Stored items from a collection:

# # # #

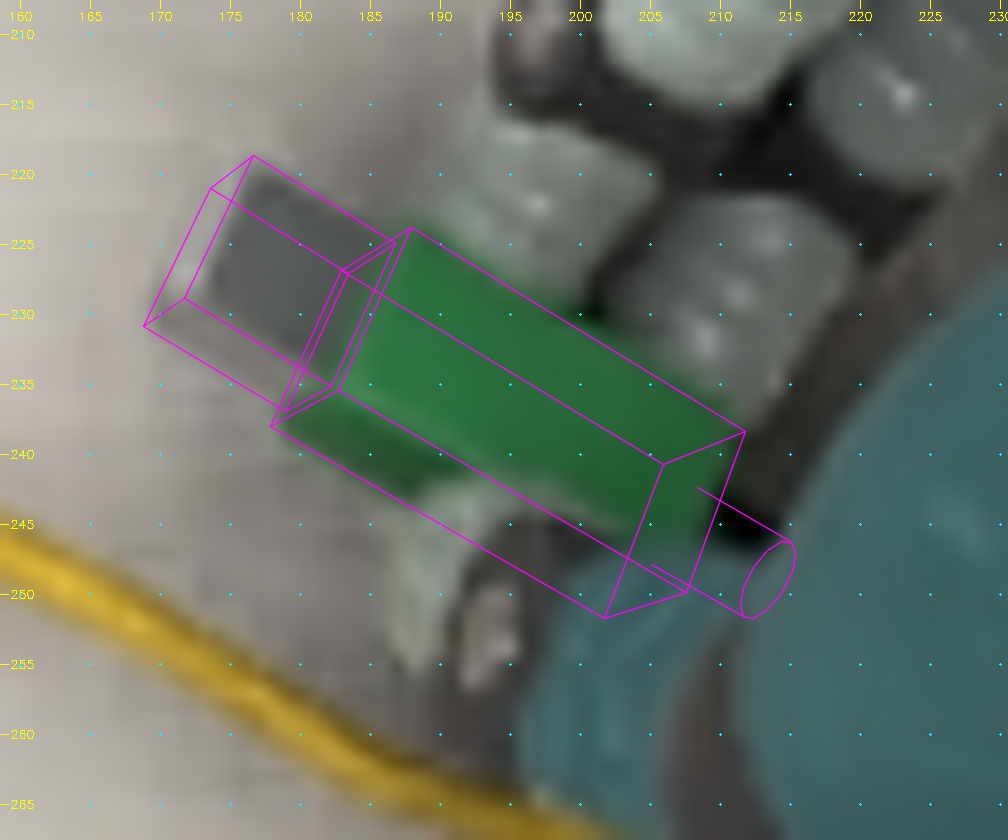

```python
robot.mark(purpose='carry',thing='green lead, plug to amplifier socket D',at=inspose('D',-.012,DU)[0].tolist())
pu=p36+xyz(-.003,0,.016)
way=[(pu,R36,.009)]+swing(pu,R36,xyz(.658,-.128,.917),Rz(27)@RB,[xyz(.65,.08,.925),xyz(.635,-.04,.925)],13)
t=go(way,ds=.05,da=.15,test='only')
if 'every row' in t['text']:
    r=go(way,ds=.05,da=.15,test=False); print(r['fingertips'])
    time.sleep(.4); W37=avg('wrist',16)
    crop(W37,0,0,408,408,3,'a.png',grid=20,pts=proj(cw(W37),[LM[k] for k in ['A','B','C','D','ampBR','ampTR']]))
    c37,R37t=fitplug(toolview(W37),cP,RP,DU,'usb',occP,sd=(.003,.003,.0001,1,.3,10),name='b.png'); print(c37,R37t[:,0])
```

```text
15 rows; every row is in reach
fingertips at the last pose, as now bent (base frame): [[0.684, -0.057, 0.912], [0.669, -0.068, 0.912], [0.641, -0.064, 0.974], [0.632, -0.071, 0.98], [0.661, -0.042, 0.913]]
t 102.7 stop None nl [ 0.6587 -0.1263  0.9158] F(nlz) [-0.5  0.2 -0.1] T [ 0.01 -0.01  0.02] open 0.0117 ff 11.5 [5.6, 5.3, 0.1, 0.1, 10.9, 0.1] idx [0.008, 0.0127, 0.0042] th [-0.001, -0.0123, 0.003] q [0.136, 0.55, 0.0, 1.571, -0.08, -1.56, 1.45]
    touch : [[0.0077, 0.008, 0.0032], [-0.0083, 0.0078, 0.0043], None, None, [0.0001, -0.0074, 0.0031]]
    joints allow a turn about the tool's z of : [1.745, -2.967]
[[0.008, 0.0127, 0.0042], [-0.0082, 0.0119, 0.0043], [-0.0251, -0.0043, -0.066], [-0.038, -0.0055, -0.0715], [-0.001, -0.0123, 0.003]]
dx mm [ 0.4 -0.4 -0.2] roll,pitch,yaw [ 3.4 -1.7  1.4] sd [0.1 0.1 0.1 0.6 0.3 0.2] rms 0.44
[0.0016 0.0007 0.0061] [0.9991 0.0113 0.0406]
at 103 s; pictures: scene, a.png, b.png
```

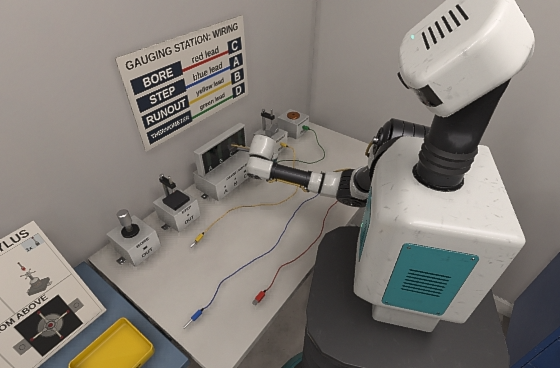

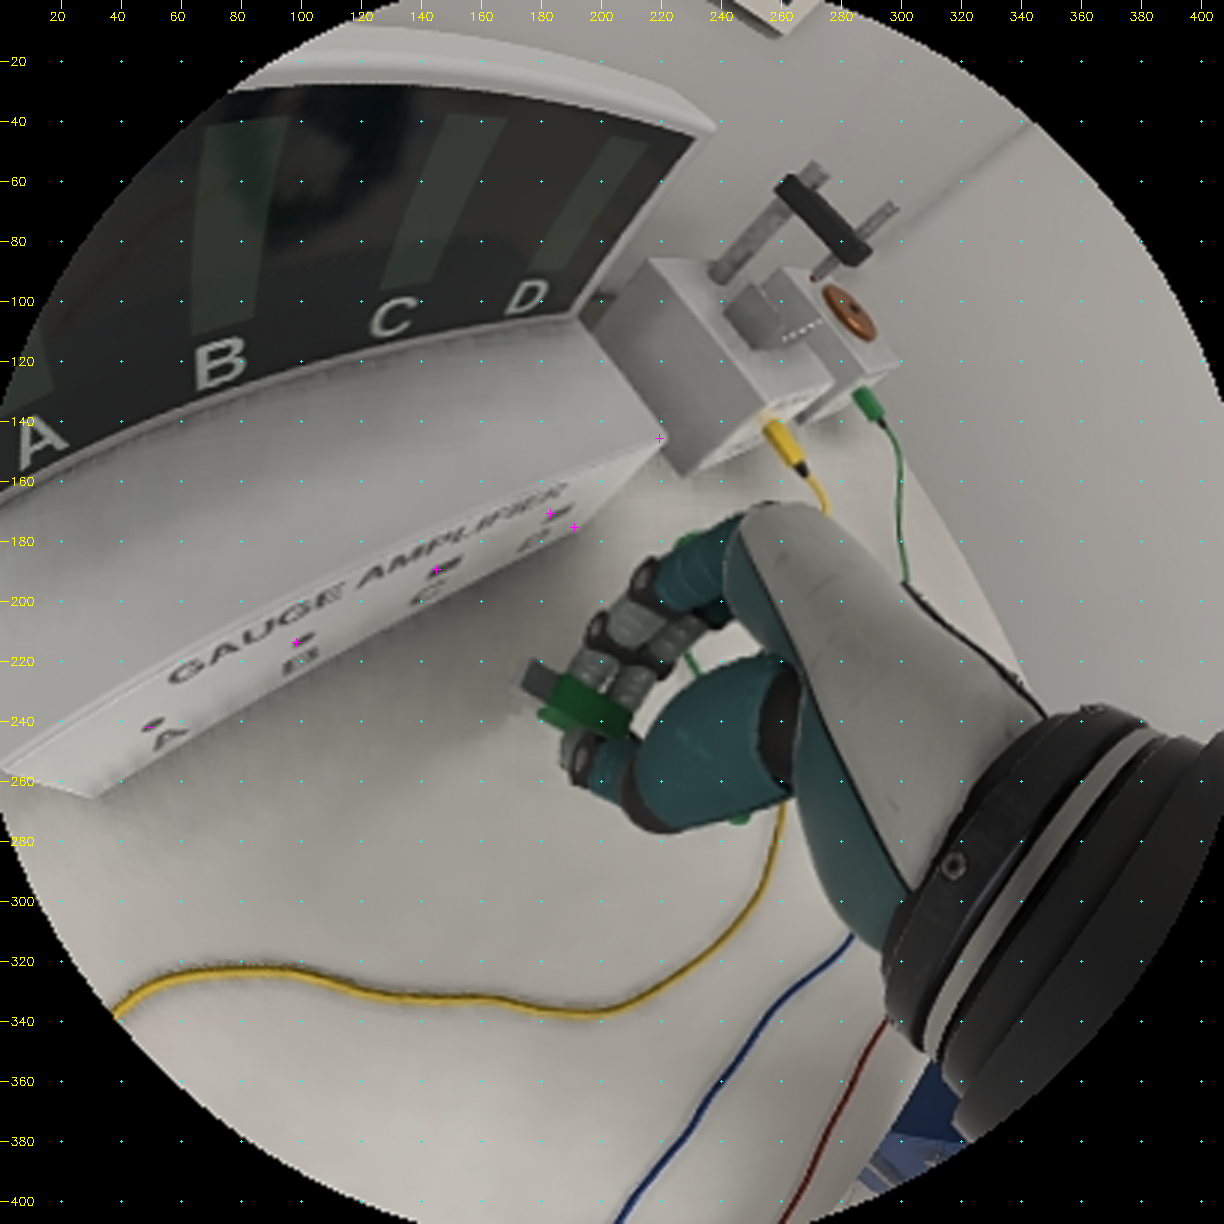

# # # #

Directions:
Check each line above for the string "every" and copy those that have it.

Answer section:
if 'every row' in t['text']:
15 rows; every row is in reach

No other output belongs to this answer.